A New Freedom

What It Was Like

I acted out. I practiced hard at it. I started at a young age. I lived my life in fear and fantasy. I did not know how to live in the real world. I wanted to be any place but “here.” Fantasy would take me over “there.” I acted out to feel better; I liked it, and I pursued it to the gates of insanity and death.

I did not come to my first SA meeting to get sober. I came because I wanted to feel better. My sponsor later told me, “You were scared to death. You were done.” When I came to my first meeting, I was given the pamphlets and phone numbers and told to use them. It was a Fourth Step meeting. I just sat down and started reading.

I started with a meeting a week for four weeks. That was fine with me. I acted out every day, but one meeting a week was enough for me. At 28 days sober, I couldn’t comprehend how to get up in the morning, go to work, make a living, pay the bills, and act like a normal person. But I thought I could give my wife advice. That’s how sick I was.

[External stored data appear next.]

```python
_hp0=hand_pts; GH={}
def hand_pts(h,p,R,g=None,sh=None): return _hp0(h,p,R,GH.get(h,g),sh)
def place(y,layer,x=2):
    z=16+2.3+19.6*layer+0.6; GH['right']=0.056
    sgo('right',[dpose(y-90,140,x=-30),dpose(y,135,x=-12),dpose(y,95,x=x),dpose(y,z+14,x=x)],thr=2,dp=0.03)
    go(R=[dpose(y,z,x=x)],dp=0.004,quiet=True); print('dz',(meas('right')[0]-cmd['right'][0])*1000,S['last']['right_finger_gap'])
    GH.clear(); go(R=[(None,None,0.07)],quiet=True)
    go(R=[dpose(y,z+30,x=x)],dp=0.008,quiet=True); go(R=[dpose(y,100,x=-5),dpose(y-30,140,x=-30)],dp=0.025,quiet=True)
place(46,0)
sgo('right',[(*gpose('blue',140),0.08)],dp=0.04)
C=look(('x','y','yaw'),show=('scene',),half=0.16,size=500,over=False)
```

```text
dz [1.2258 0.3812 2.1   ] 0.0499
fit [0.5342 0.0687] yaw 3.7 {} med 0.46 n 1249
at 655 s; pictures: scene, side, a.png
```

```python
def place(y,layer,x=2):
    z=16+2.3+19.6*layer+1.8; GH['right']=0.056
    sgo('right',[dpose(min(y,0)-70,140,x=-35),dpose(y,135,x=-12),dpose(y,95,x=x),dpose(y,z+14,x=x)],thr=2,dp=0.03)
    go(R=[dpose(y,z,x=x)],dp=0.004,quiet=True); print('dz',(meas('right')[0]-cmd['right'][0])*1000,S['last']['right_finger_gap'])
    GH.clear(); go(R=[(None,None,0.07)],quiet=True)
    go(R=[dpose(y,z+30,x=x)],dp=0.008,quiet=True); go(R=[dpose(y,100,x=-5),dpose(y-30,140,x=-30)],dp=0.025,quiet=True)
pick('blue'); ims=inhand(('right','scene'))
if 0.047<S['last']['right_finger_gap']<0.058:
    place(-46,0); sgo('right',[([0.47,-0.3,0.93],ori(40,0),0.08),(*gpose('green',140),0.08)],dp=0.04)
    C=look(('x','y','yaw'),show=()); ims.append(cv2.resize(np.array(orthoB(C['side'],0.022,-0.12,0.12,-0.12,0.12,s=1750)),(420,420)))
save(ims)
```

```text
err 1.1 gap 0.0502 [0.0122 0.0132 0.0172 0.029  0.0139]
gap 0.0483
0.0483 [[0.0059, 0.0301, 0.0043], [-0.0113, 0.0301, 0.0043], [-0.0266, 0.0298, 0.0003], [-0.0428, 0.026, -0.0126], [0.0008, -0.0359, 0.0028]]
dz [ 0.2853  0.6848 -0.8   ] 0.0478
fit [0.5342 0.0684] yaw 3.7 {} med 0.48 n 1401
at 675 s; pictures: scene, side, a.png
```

I went to a meeting and thanked the group. “I’m on my Fourth Step; I found God through the Third Step, and I’m grateful to be here.” After the meeting, one of the members came up to me and said, “You’ve got to stop patting yourself on the back so hard. You’re going to die.” Who did this guy think he was? He didn’t know who he was talking to!

I killed that guy 15 times in my head on the way home that night. I got home and had a huge fight with my wife. When she left, I went straight for pornography. It was my favorite delusion, that this would make me feel better when all else failed. I could feel the madness all around me. There has never been a time that I could start acting out and then stop, including that night.

What Happened

I called the next day and asked for help. I found a sponsor. Withdrawal was awful. My whole body went crazy. No one told me about the tunnel vision, the humming in my ears, the nausea, and the cold sweats. I felt like I was going crazy. That was the last day I found it necessary to act out.

My sponsor suggested that if one meeting a week didn’t work for me, I should try two meetings a week. He didn’t yell at me about doing lots of meetings. I couldn’t do ninety meetings in ninety days, seven days a week, but I could do two meetings a week. Sometimes I did four or five. Sometimes I skipped meetings. I had a lot of different reasons why I couldn’t go to meetings: my wife didn’t want me to go, the kids wanted me home, it was raining, or I was tired. Funny, none of those reasons ever kept me from acting out. Never. Would anything keep me from going to see my favorite porn queen?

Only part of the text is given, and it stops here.